For purposes of the three strikes provision of the Prison Litigation Reform Act (PLRA) 28 U.S.C. § 1915(g), the Court determines that its decision in this case is a strike against Plaintiff. See 28 U.S.C. § 1915(g) (counting as strikes any action or appeal in federal court "that was dismissed on the grounds that it is frivolous, malicious, or fails to state a claim upon which relief may be granted.").

CONCLUSION

For the reasons explained above, Defendant's motion to dismiss (ECF No. 10) should be granted. Plaintiff's motion for appointment of counsel is denied (ECF No. 16).
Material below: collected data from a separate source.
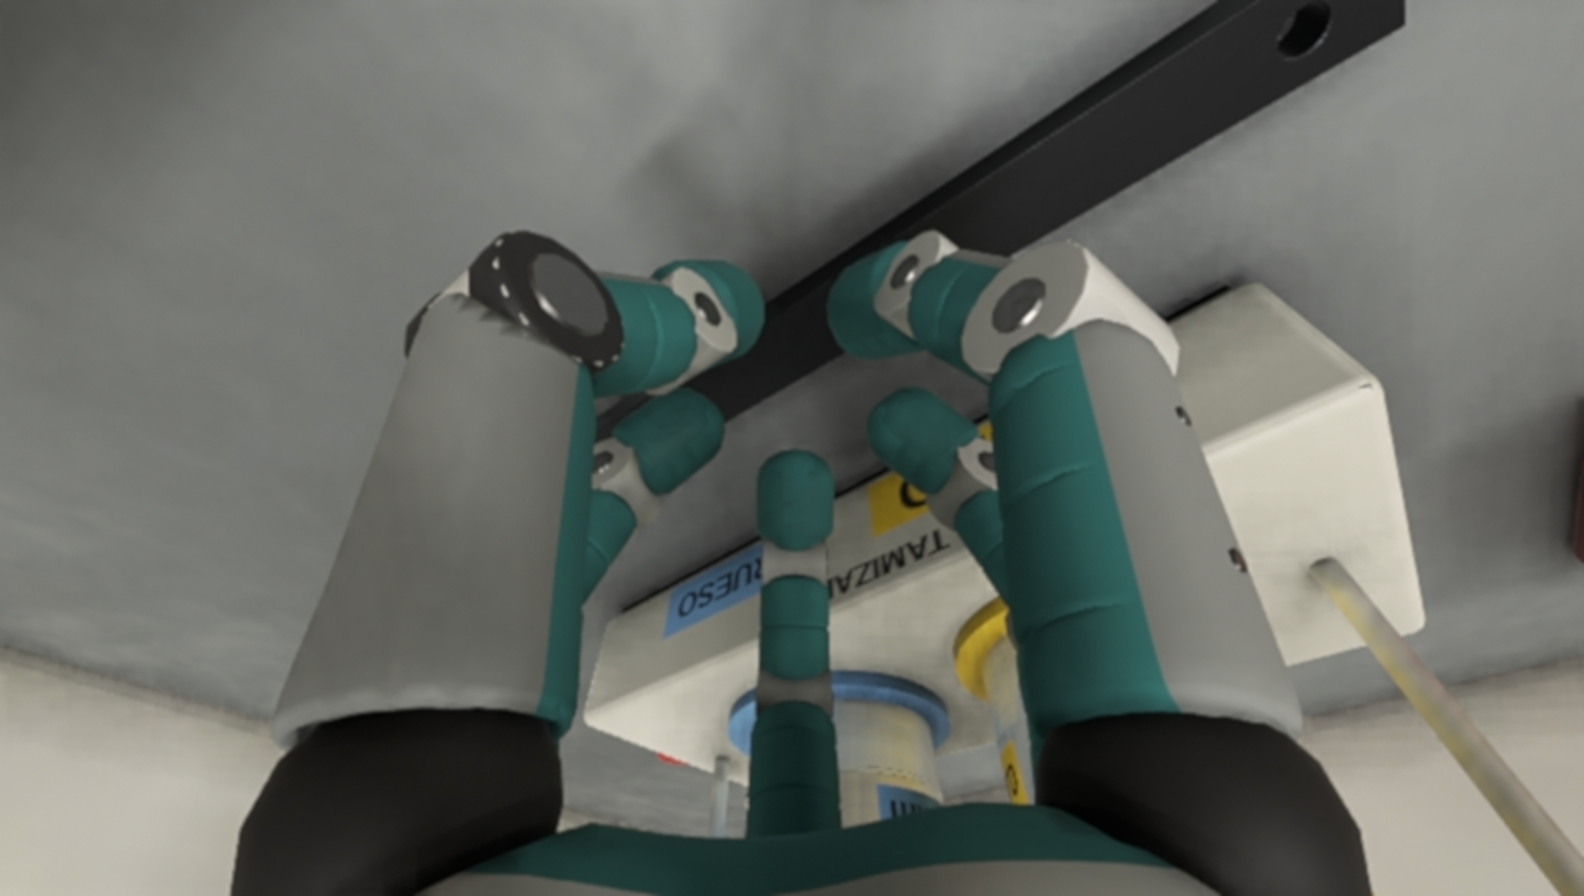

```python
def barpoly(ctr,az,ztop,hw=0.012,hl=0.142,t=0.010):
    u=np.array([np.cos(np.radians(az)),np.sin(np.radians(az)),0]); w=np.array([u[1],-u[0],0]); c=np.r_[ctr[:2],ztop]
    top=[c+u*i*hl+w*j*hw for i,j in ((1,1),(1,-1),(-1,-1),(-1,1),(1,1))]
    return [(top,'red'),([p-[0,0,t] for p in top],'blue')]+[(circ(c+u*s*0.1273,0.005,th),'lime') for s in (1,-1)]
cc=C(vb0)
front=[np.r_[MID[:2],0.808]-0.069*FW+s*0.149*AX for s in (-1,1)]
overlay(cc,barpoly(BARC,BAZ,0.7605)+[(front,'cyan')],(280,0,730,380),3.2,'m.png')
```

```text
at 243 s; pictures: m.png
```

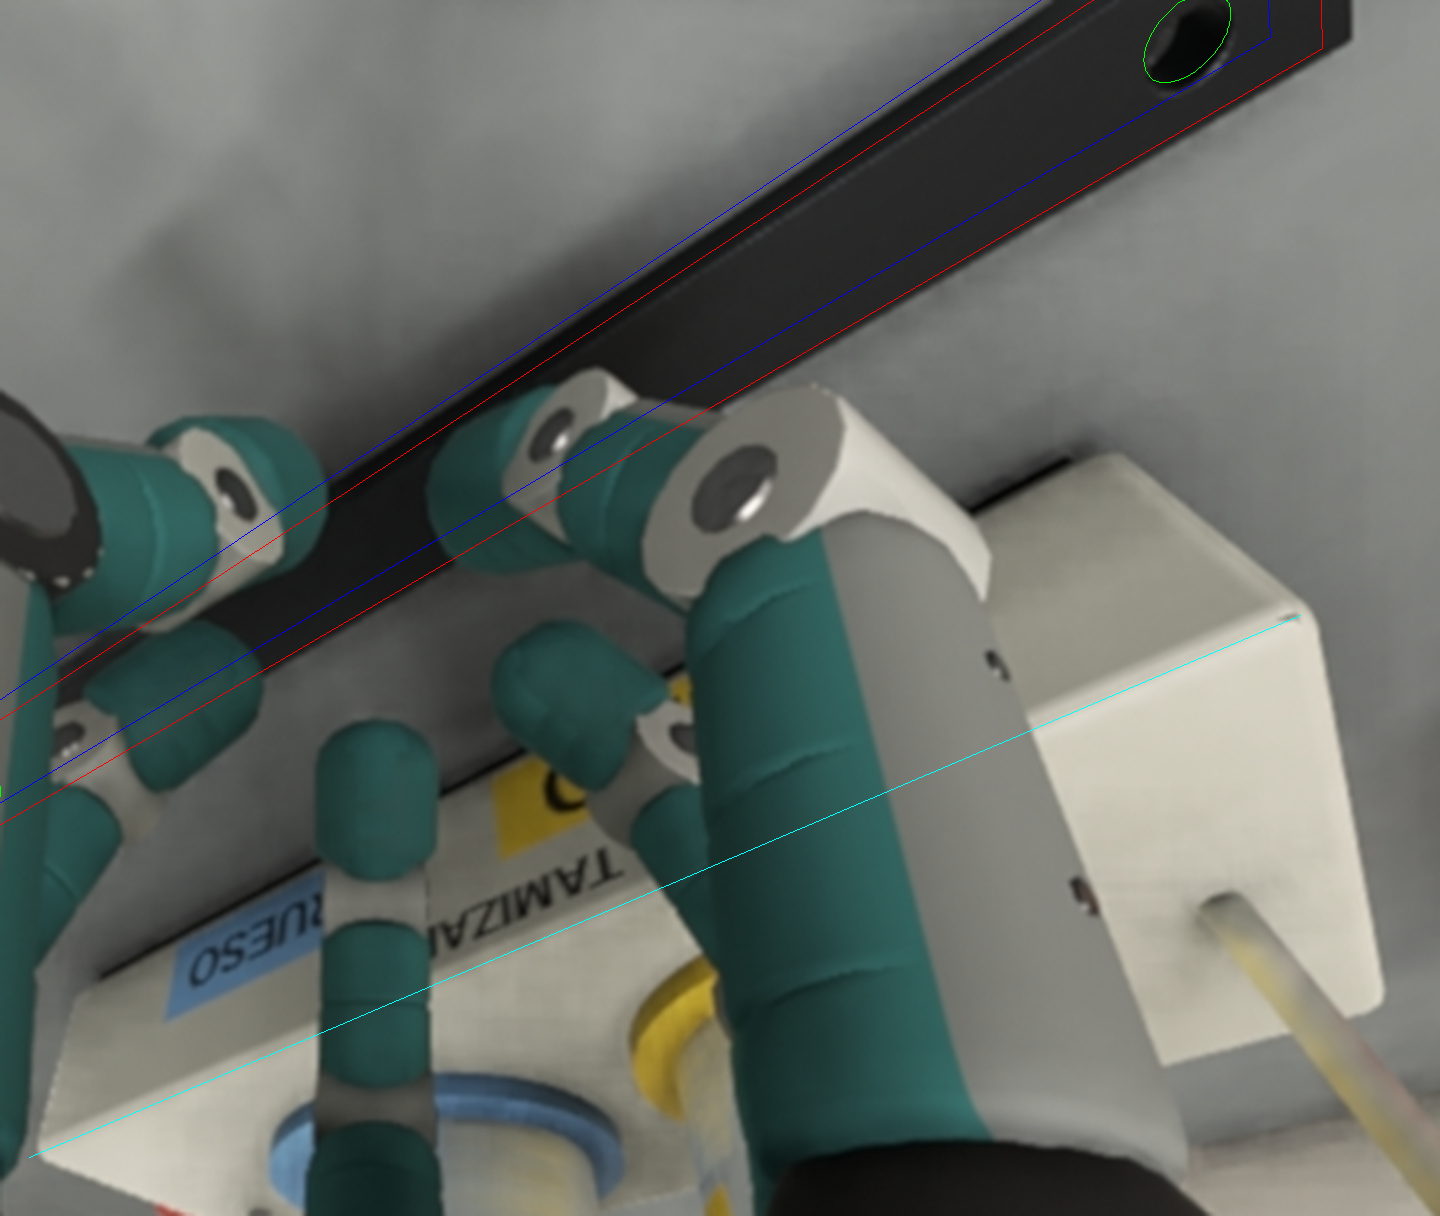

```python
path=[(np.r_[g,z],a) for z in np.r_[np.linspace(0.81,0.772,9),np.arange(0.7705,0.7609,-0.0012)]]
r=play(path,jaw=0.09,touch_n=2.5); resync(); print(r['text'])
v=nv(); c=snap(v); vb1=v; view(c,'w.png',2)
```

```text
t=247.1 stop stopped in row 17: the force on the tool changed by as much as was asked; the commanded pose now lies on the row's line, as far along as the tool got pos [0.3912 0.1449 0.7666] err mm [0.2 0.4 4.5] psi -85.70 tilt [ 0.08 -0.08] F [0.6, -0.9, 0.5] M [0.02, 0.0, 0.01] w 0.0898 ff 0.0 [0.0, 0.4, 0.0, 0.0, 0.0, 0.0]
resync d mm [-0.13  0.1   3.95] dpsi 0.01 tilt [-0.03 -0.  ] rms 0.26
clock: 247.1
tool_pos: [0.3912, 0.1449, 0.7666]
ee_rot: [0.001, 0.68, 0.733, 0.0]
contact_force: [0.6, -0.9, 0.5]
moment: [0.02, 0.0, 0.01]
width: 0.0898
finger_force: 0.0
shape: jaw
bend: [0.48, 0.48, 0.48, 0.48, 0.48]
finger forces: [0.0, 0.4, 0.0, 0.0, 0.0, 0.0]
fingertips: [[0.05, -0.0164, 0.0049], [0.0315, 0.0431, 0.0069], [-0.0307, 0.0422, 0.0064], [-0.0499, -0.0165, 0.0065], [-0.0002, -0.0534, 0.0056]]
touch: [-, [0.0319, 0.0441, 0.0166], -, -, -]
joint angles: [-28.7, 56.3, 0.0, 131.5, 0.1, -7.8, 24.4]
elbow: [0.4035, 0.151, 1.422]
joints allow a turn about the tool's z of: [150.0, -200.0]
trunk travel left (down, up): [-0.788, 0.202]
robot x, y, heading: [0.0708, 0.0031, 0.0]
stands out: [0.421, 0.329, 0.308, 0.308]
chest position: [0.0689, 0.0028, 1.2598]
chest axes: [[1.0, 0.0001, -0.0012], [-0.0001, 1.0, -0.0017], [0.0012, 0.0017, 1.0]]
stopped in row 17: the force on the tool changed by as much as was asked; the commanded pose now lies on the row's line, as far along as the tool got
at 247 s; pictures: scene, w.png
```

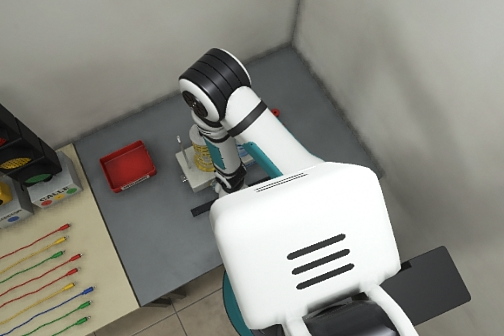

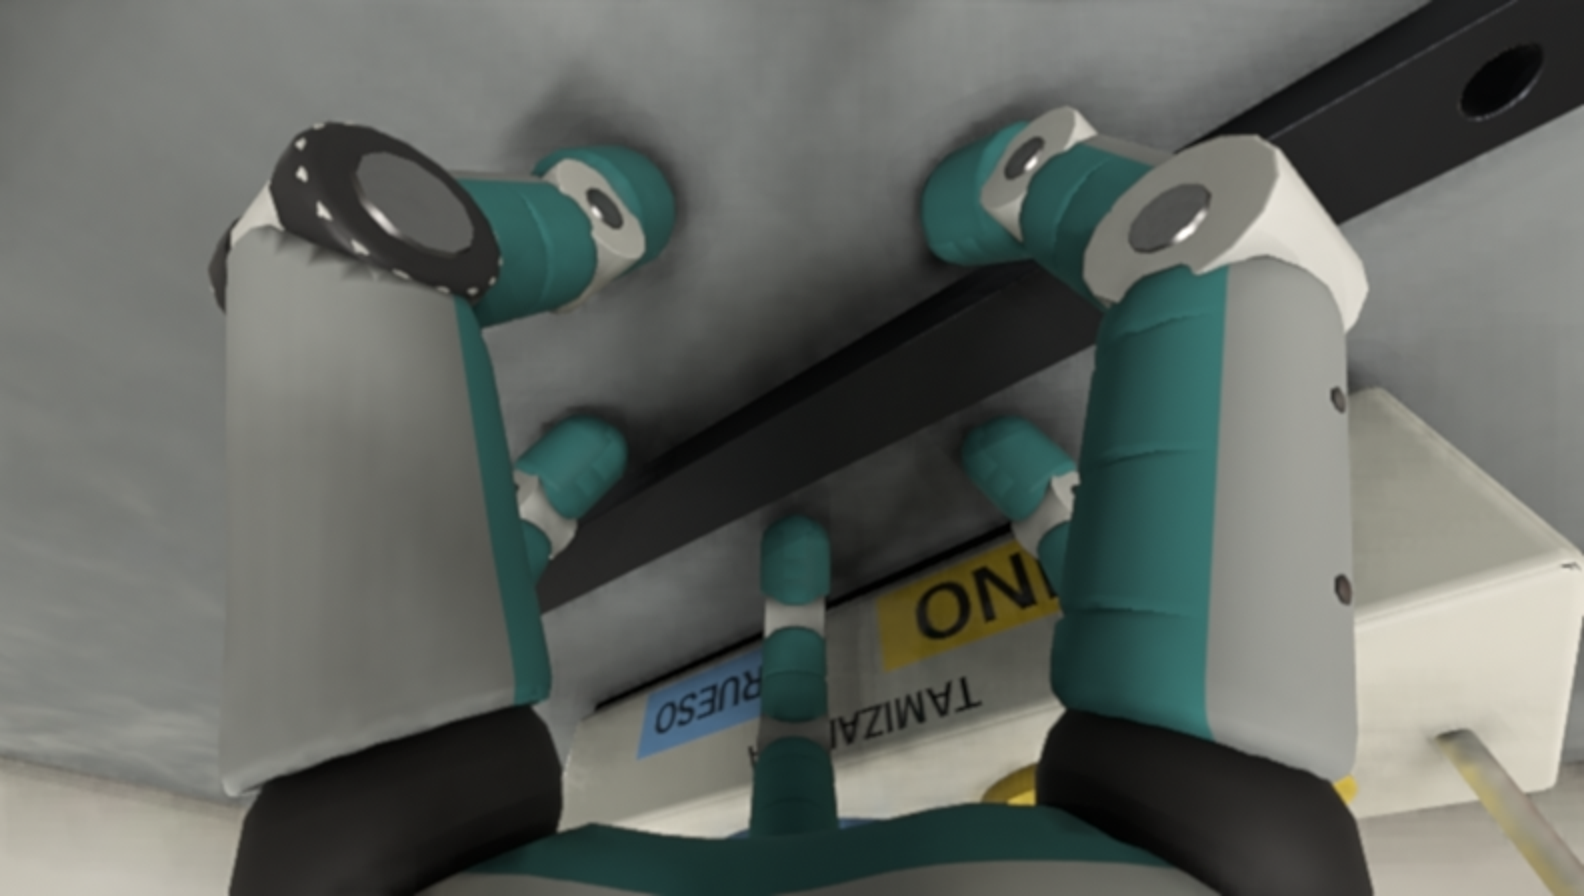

Under 28 U.S.C. § 636(b)(1), the parties may file objections to this Recommendation in writing with the United States District Judge within fourteen (14) days after being served with a copy hereof.

SO ORDERED and RECOMMENDED.

FootNotes


1. This Court has authority to take judicial notice of court records. United States v. Rey, 811 F.2d 1143, 1147 n.5 (11th Cir. 1987).
2. Plaintiff moved to reconsider the Georgia Supreme Court's denial of his application for a certificate of probable cause to appeal his state habeas action. See Herrington v. Welch, No. 1-11-cv-1588, Compl. 3 (N.D. Ga. 2011).